MEDIOS ENTEROS. Los medios de comunicación en Argentina tienen la característica de ser ellos mismos los protagonistas de la noticia. No tienen, a juicio de Martín Caparrós, la calidad requerida: “Sigue habiendo muy buenos periodistas pero no hay buenos medios. Para empezar, se han dividido en dos bloques muy cerrados, el oficialista y el crítico. El oficialista es malo por definición: es someterse a los dictados del gobierno, y para el periodismo siempre es contraproducente tener que decir lo que un gobierno te dice que digas. El crítico es malo por distintas razones. La Nación no me interesa porque claramente tiene unos principios políticos e ideológicos con los que no estoy de acuerdo. Es defensora a ultranza del mercado y de cierta idea de republicanismo donde el pueblo no tiene ninguna posibilidad de opinar. A Clarín nunca le interesó hacer buen periodismo, es algo que nunca pareció haber contado entre sus necesidades, ni cuando tenía todo el poder que pudo tener. Creo que va a pasar algo en uno o dos años, porque cuando se acabe el kirchnerismo se va a romper esa dicotomía tan brutal, por un lado; y, por otro lado, porque se abrió un espacio al quedar tan deslegitimados los medios por su actuación en los últimos años. Me da la impresión de que ahora sí hay espacio para alguna otra iniciativa. No sé qué puede ser.

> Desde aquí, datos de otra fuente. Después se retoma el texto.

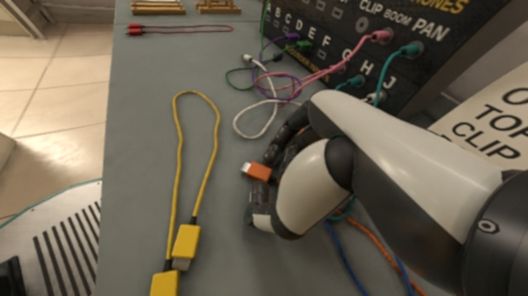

Si es que va a suceder, debiera haber un mínimo de calma económica: nadie quiere invertir en un medio en una situación que no se sabe si en el plazo de seis meses va a haber pesos o dinares, es una situación complicada… Mucha gente te dice que no sabe qué leer; la gente está dejando de leer diarios porque no ofrecen nada de interés”.